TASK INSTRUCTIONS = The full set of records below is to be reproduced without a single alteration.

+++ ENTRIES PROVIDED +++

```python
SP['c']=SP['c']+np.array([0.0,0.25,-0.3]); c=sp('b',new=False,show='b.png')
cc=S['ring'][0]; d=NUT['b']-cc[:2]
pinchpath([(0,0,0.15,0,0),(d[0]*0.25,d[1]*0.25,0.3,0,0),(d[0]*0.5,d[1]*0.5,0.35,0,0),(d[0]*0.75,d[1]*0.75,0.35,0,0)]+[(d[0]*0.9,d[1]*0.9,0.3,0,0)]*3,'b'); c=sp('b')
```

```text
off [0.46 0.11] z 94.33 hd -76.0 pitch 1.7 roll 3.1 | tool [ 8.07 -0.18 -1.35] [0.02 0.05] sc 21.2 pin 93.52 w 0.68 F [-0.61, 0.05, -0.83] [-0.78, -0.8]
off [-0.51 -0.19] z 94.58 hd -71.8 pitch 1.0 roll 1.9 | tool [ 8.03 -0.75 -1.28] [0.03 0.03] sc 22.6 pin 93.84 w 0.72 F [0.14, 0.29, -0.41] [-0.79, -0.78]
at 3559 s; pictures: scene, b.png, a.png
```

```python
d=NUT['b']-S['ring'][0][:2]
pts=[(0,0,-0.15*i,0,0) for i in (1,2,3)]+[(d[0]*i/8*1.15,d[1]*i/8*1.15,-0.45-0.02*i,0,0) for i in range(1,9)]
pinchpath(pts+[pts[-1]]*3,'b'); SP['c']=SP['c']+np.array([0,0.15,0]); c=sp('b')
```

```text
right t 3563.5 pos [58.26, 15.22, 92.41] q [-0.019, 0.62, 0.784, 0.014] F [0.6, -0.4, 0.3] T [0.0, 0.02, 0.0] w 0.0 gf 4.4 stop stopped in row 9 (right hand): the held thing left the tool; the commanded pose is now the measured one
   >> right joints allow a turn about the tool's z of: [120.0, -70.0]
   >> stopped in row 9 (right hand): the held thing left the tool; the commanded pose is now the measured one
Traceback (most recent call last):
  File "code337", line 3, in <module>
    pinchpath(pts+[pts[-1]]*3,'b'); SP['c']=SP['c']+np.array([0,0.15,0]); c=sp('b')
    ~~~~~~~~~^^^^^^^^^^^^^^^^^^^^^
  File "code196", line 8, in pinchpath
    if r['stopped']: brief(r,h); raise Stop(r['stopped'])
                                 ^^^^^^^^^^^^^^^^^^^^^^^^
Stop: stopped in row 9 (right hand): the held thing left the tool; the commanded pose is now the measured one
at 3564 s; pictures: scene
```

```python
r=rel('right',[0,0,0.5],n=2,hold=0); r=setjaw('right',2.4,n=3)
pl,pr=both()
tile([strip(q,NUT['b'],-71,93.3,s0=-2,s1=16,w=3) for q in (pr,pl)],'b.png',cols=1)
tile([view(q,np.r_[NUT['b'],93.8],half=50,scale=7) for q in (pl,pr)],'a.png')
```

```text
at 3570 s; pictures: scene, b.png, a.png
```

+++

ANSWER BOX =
```python
SP['c']=SP['c']+np.array([0.0,0.25,-0.3]); c=sp('b',new=False,show='b.png')
cc=S['ring'][0]; d=NUT['b']-cc[:2]
pinchpath([(0,0,0.15,0,0),(d[0]*0.25,d[1]*0.25,0.3,0,0),(d[0]*0.5,d[1]*0.5,0.35,0,0),(d[0]*0.75,d[1]*0.75,0.35,0,0)]+[(d[0]*0.9,d[1]*0.9,0.3,0,0)]*3,'b'); c=sp('b')
```

```text
off [0.46 0.11] z 94.33 hd -76.0 pitch 1.7 roll 3.1 | tool [ 8.07 -0.18 -1.35] [0.02 0.05] sc 21.2 pin 93.52 w 0.68 F [-0.61, 0.05, -0.83] [-0.78, -0.8]
off [-0.51 -0.19] z 94.58 hd -71.8 pitch 1.0 roll 1.9 | tool [ 8.03 -0.75 -1.28] [0.03 0.03] sc 22.6 pin 93.84 w 0.72 F [0.14, 0.29, -0.41] [-0.79, -0.78]
at 3559 s; pictures: scene, b.png, a.png
```

```python
d=NUT['b']-S['ring'][0][:2]
pts=[(0,0,-0.15*i,0,0) for i in (1,2,3)]+[(d[0]*i/8*1.15,d[1]*i/8*1.15,-0.45-0.02*i,0,0) for i in range(1,9)]
pinchpath(pts+[pts[-1]]*3,'b'); SP['c']=SP['c']+np.array([0,0.15,0]); c=sp('b')
```

```text
right t 3563.5 pos [58.26, 15.22, 92.41] q [-0.019, 0.62, 0.784, 0.014] F [0.6, -0.4, 0.3] T [0.0, 0.02, 0.0] w 0.0 gf 4.4 stop stopped in row 9 (right hand): the held thing left the tool; the commanded pose is now the measured one
   >> right joints allow a turn about the tool's z of: [120.0, -70.0]
   >> stopped in row 9 (right hand): the held thing left the tool; the commanded pose is now the measured one
Traceback (most recent call last):
  File "code337", line 3, in <module>
    pinchpath(pts+[pts[-1]]*3,'b'); SP['c']=SP['c']+np.array([0,0.15,0]); c=sp('b')
    ~~~~~~~~~^^^^^^^^^^^^^^^^^^^^^
  File "code196", line 8, in pinchpath
    if r['stopped']: brief(r,h); raise Stop(r['stopped'])
                                 ^^^^^^^^^^^^^^^^^^^^^^^^
Stop: stopped in row 9 (right hand): the held thing left the tool; the commanded pose is now the measured one
at 3564 s; pictures: scene
```

```python
r=rel('right',[0,0,0.5],n=2,hold=0); r=setjaw('right',2.4,n=3)
pl,pr=both()
tile([strip(q,NUT['b'],-71,93.3,s0=-2,s1=16,w=3) for q in (pr,pl)],'b.png',cols=1)
tile([view(q,np.r_[NUT['b'],93.8],half=50,scale=7) for q in (pl,pr)],'a.png')
```

```text
at 3570 s; pictures: scene, b.png, a.png
```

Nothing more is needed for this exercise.